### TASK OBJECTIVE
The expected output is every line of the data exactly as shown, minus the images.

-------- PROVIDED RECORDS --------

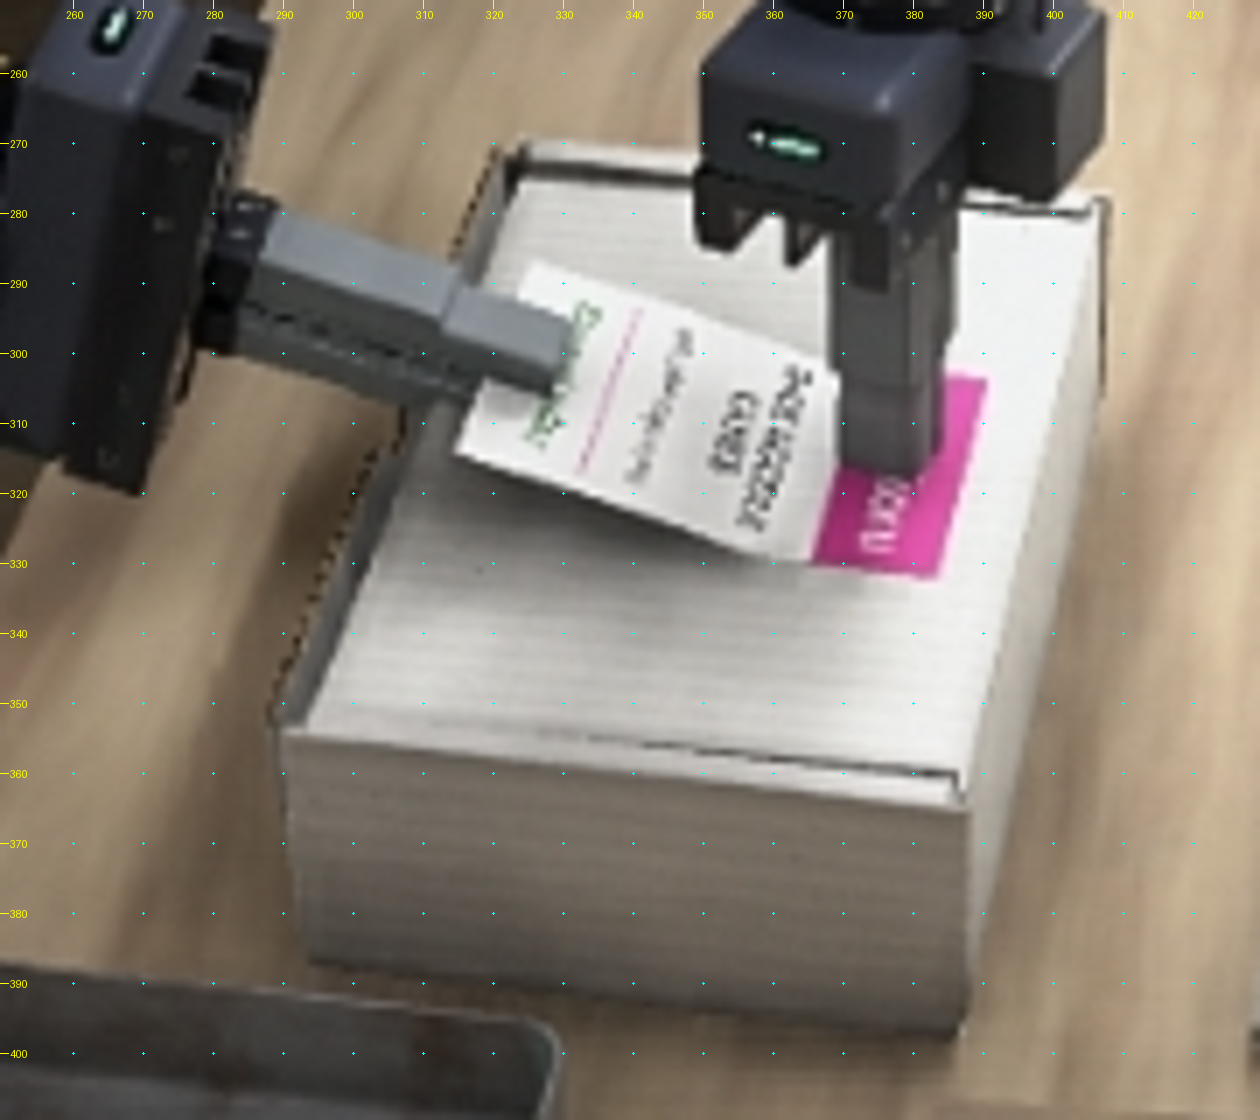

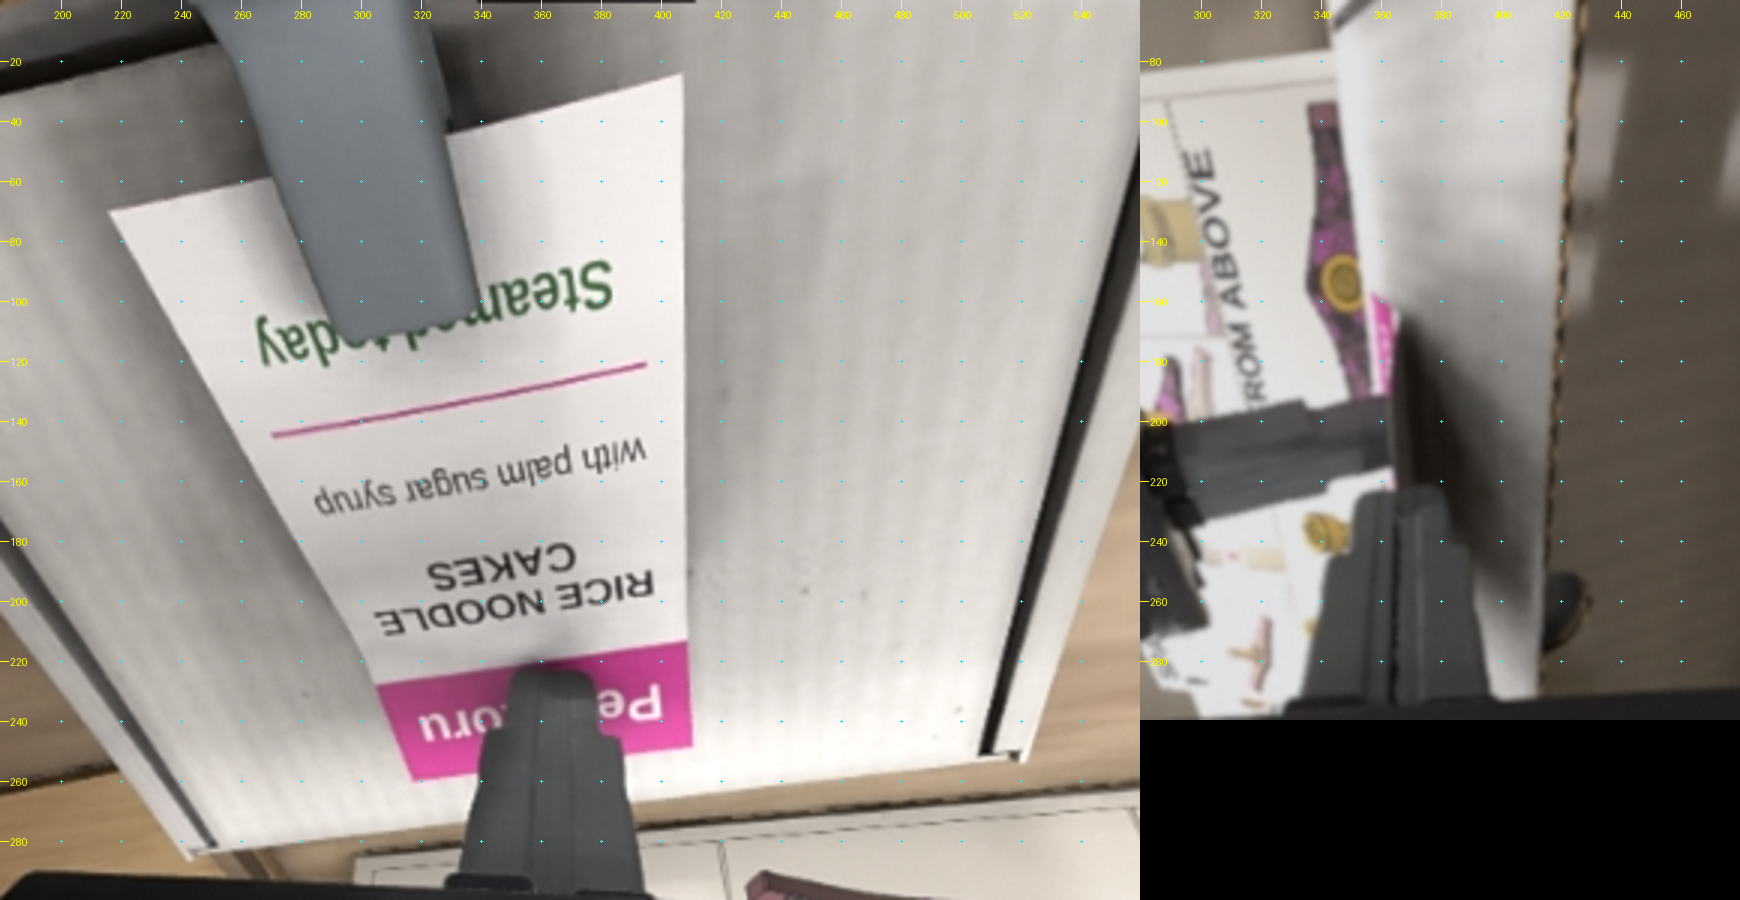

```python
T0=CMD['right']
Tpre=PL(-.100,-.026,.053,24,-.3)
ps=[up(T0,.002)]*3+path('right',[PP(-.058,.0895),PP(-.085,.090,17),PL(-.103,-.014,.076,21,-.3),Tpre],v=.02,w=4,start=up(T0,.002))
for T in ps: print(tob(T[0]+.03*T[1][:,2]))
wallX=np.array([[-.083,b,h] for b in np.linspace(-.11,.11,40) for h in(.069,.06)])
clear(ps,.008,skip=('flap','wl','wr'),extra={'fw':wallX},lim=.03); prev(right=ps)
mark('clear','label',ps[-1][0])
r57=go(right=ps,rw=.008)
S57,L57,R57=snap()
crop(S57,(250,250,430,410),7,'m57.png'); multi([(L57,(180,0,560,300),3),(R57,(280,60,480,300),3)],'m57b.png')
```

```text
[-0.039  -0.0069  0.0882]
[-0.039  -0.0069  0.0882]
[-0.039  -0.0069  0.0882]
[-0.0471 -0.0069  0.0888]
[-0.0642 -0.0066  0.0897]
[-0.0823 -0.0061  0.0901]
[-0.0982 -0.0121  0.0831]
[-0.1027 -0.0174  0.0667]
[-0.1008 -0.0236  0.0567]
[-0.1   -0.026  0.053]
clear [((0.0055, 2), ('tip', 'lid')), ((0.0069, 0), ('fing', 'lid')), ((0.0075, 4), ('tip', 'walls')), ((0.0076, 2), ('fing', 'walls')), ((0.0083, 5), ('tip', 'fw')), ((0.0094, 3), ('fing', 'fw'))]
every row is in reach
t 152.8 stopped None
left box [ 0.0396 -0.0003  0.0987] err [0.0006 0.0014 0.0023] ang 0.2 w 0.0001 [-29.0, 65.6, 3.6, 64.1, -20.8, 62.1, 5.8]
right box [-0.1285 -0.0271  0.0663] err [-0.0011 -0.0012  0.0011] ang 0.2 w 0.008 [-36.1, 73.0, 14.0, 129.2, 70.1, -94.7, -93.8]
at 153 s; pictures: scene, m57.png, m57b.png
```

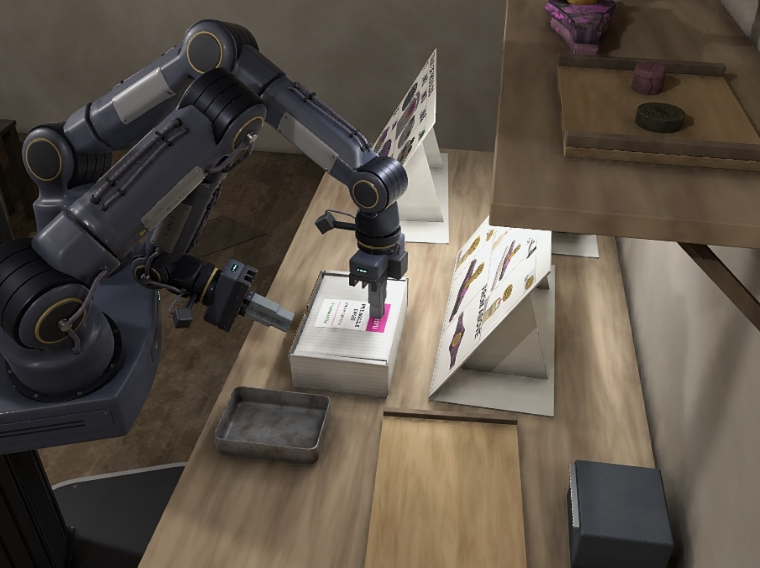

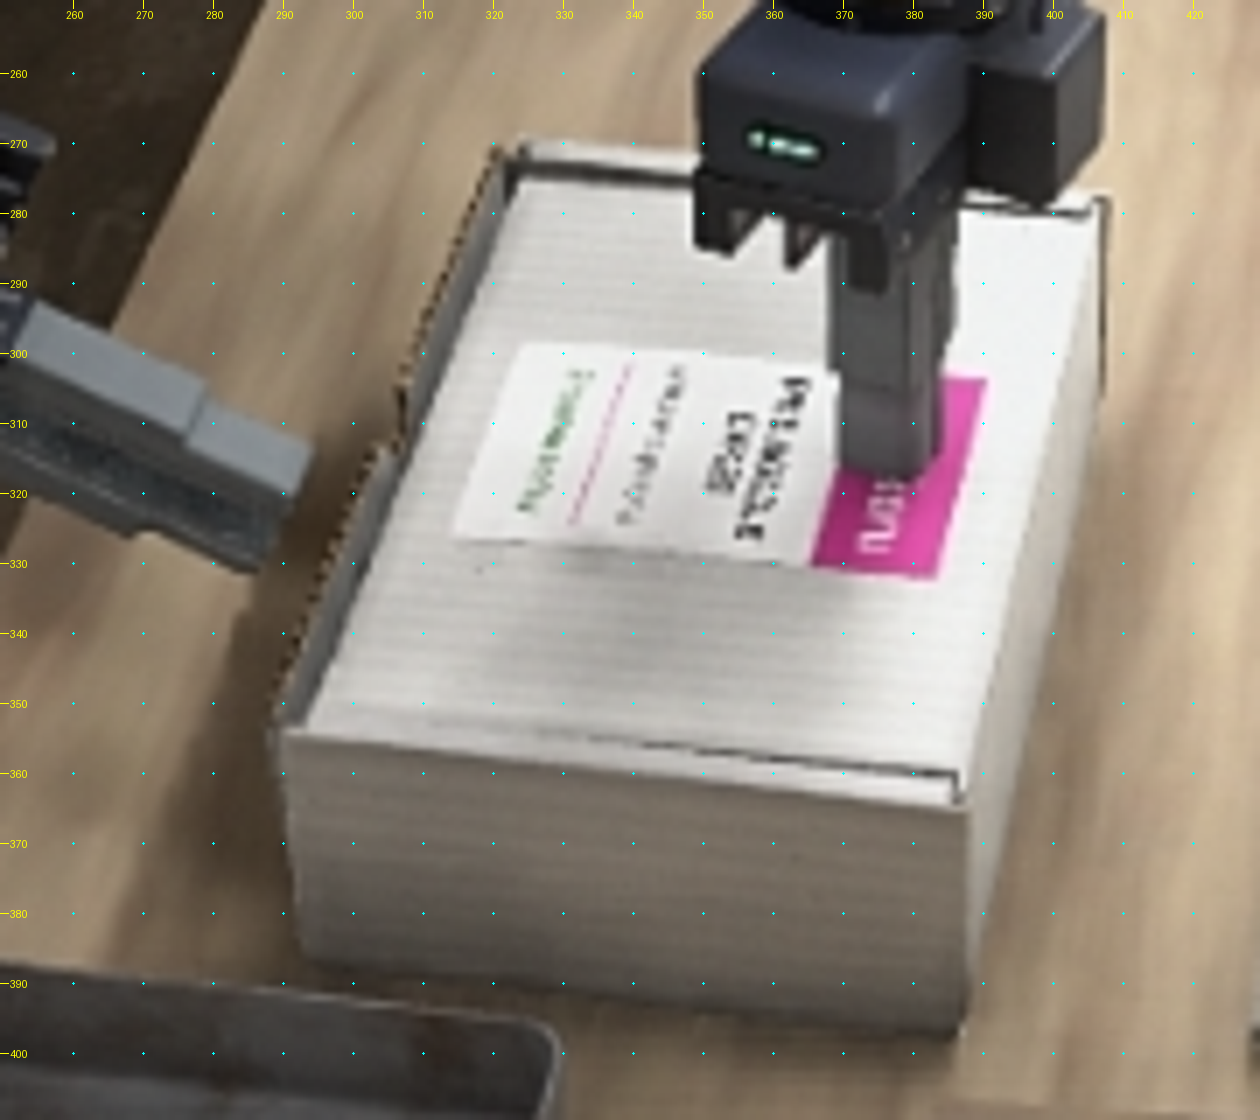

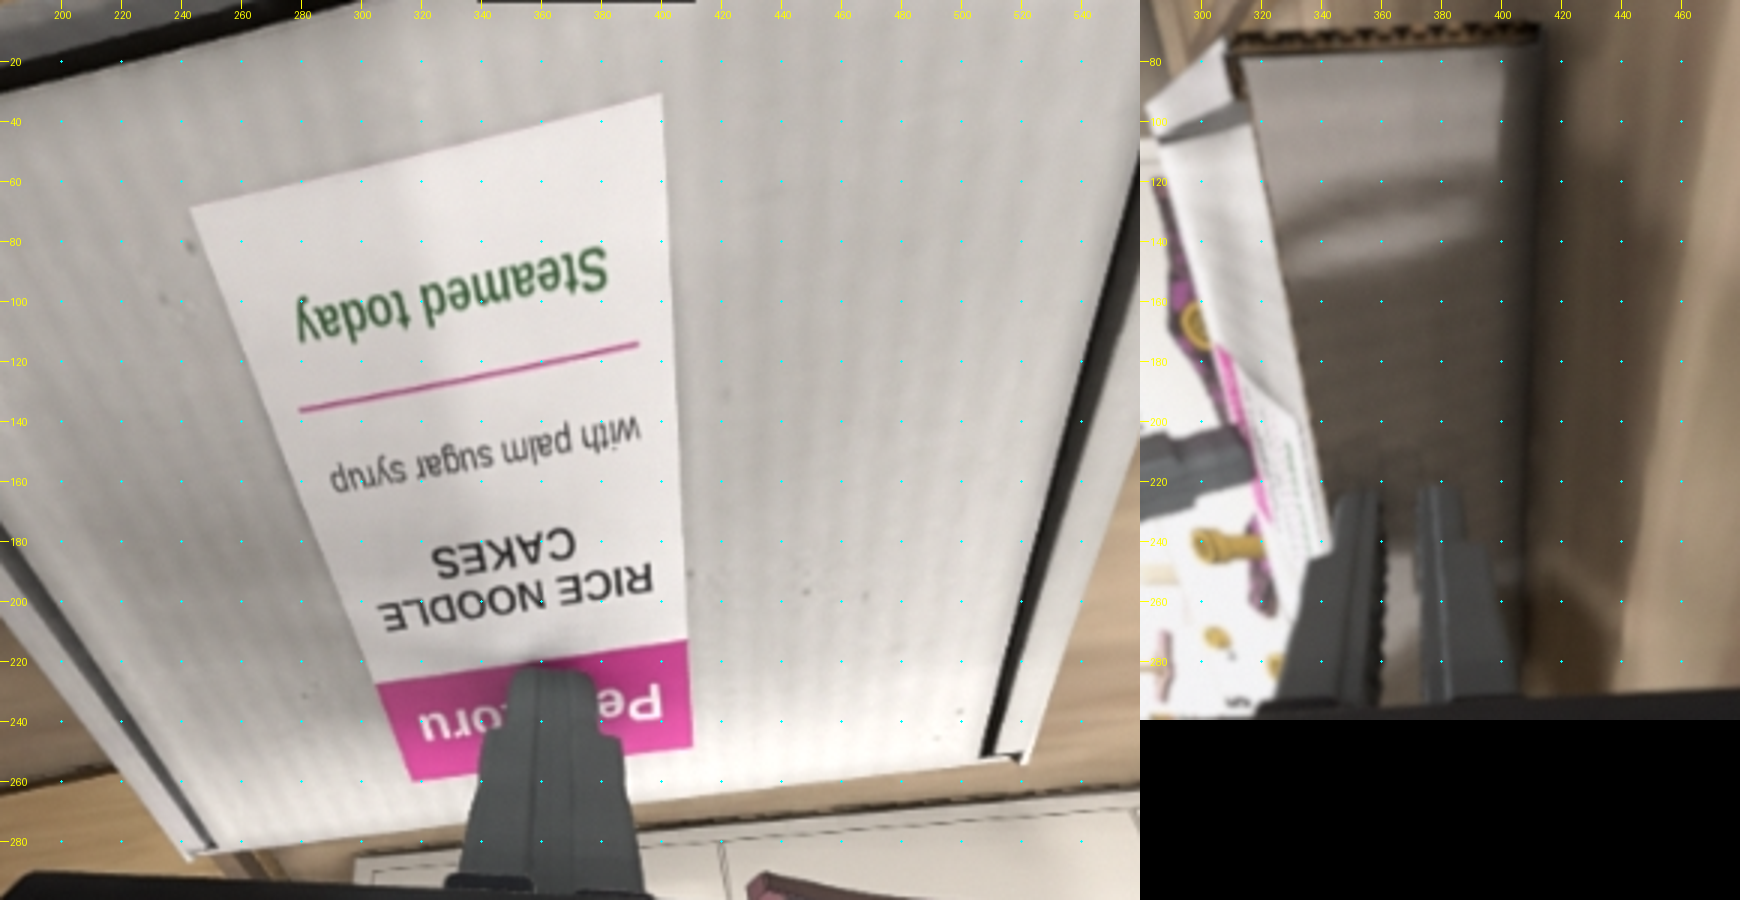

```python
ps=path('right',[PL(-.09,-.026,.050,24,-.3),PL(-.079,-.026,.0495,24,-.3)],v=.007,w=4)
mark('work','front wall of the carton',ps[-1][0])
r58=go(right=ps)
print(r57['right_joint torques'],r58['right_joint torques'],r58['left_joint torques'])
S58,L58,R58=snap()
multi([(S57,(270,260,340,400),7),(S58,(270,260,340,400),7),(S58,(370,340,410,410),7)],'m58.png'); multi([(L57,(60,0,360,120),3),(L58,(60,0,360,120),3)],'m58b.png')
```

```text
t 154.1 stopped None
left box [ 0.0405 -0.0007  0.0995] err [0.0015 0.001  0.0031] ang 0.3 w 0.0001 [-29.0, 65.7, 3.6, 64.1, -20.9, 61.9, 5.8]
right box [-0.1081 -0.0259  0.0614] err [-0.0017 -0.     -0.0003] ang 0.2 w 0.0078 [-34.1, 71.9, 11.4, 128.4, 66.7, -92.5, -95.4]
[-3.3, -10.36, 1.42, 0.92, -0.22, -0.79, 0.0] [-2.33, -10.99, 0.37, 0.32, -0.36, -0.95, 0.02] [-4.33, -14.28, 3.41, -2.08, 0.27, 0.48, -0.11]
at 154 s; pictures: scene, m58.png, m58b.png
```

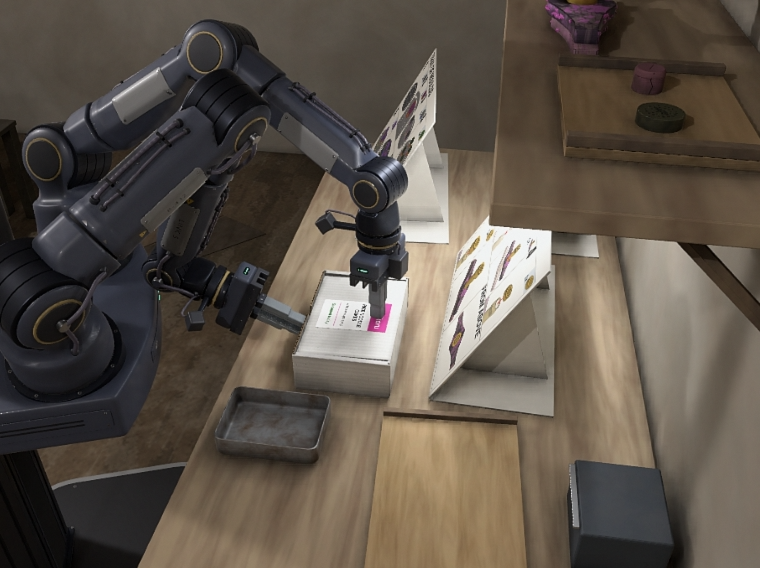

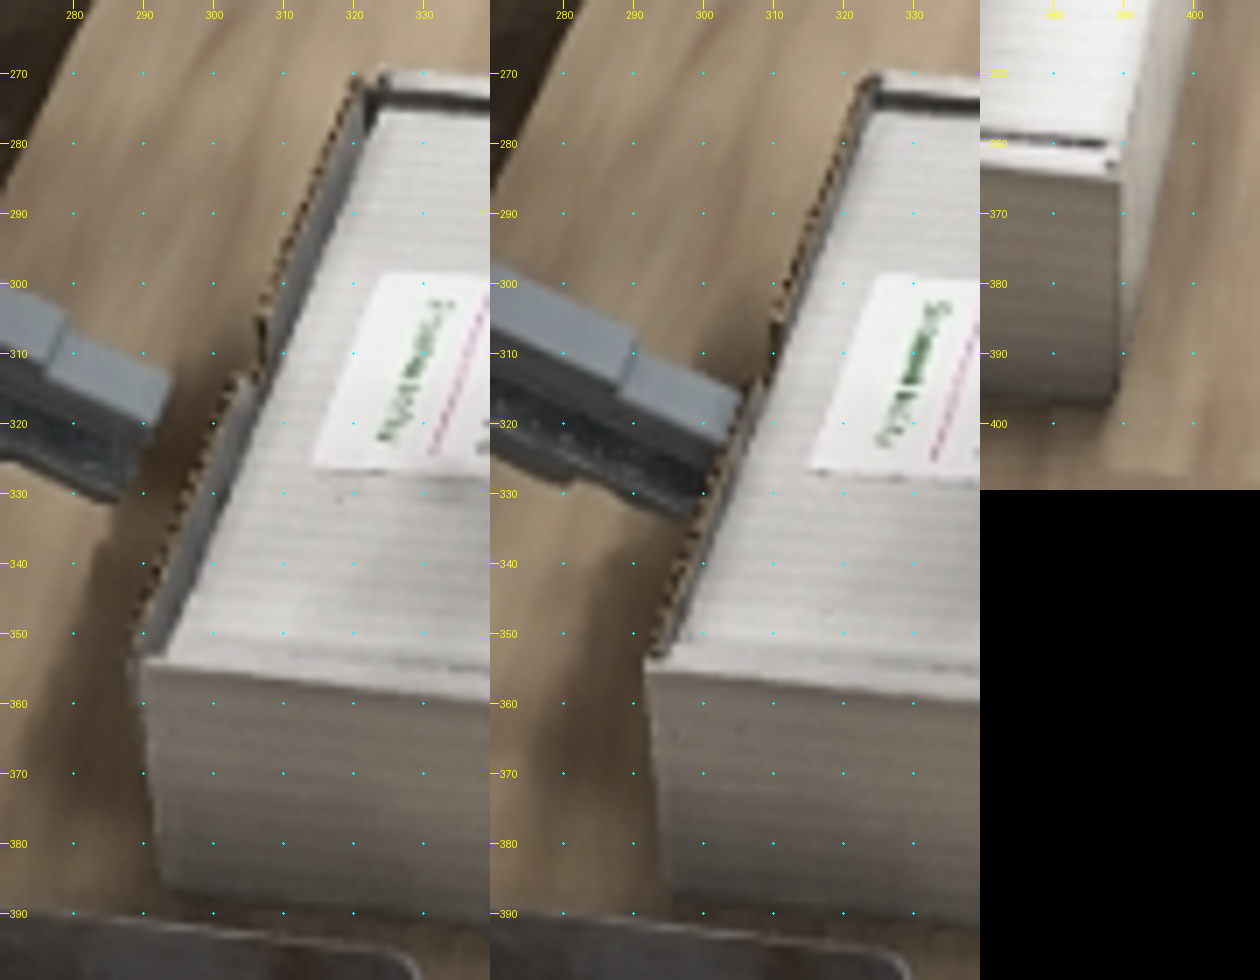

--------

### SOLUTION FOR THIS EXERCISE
```python
T0=CMD['right']
Tpre=PL(-.100,-.026,.053,24,-.3)
ps=[up(T0,.002)]*3+path('right',[PP(-.058,.0895),PP(-.085,.090,17),PL(-.103,-.014,.076,21,-.3),Tpre],v=.02,w=4,start=up(T0,.002))
for T in ps: print(tob(T[0]+.03*T[1][:,2]))
wallX=np.array([[-.083,b,h] for b in np.linspace(-.11,.11,40) for h in(.069,.06)])
clear(ps,.008,skip=('flap','wl','wr'),extra={'fw':wallX},lim=.03); prev(right=ps)
mark('clear','label',ps[-1][0])
r57=go(right=ps,rw=.008)
S57,L57,R57=snap()
crop(S57,(250,250,430,410),7,'m57.png'); multi([(L57,(180,0,560,300),3),(R57,(280,60,480,300),3)],'m57b.png')
```

```text
[-0.039  -0.0069  0.0882]
[-0.039  -0.0069  0.0882]
[-0.039  -0.0069  0.0882]
[-0.0471 -0.0069  0.0888]
[-0.0642 -0.0066  0.0897]
[-0.0823 -0.0061  0.0901]
[-0.0982 -0.0121  0.0831]
[-0.1027 -0.0174  0.0667]
[-0.1008 -0.0236  0.0567]
[-0.1   -0.026  0.053]
clear [((0.0055, 2), ('tip', 'lid')), ((0.0069, 0), ('fing', 'lid')), ((0.0075, 4), ('tip', 'walls')), ((0.0076, 2), ('fing', 'walls')), ((0.0083, 5), ('tip', 'fw')), ((0.0094, 3), ('fing', 'fw'))]
every row is in reach
t 152.8 stopped None
left box [ 0.0396 -0.0003  0.0987] err [0.0006 0.0014 0.0023] ang 0.2 w 0.0001 [-29.0, 65.6, 3.6, 64.1, -20.8, 62.1, 5.8]
right box [-0.1285 -0.0271  0.0663] err [-0.0011 -0.0012  0.0011] ang 0.2 w 0.008 [-36.1, 73.0, 14.0, 129.2, 70.1, -94.7, -93.8]
at 153 s; pictures: scene, m57.png, m57b.png
```




```python
ps=path('right',[PL(-.09,-.026,.050,24,-.3),PL(-.079,-.026,.0495,24,-.3)],v=.007,w=4)
mark('work','front wall of the carton',ps[-1][0])
r58=go(right=ps)
print(r57['right_joint torques'],r58['right_joint torques'],r58['left_joint torques'])
S58,L58,R58=snap()
multi([(S57,(270,260,340,400),7),(S58,(270,260,340,400),7),(S58,(370,340,410,410),7)],'m58.png'); multi([(L57,(60,0,360,120),3),(L58,(60,0,360,120),3)],'m58b.png')
```

```text
t 154.1 stopped None
left box [ 0.0405 -0.0007  0.0995] err [0.0015 0.001  0.0031] ang 0.3 w 0.0001 [-29.0, 65.7, 3.6, 64.1, -20.9, 61.9, 5.8]
right box [-0.1081 -0.0259  0.0614] err [-0.0017 -0.     -0.0003] ang 0.2 w 0.0078 [-34.1, 71.9, 11.4, 128.4, 66.7, -92.5, -95.4]
[-3.3, -10.36, 1.42, 0.92, -0.22, -0.79, 0.0] [-2.33, -10.99, 0.37, 0.32, -0.36, -0.95, 0.02] [-4.33, -14.28, 3.41, -2.08, 0.27, 0.48, -0.11]
at 154 s; pictures: scene, m58.png, m58b.png
```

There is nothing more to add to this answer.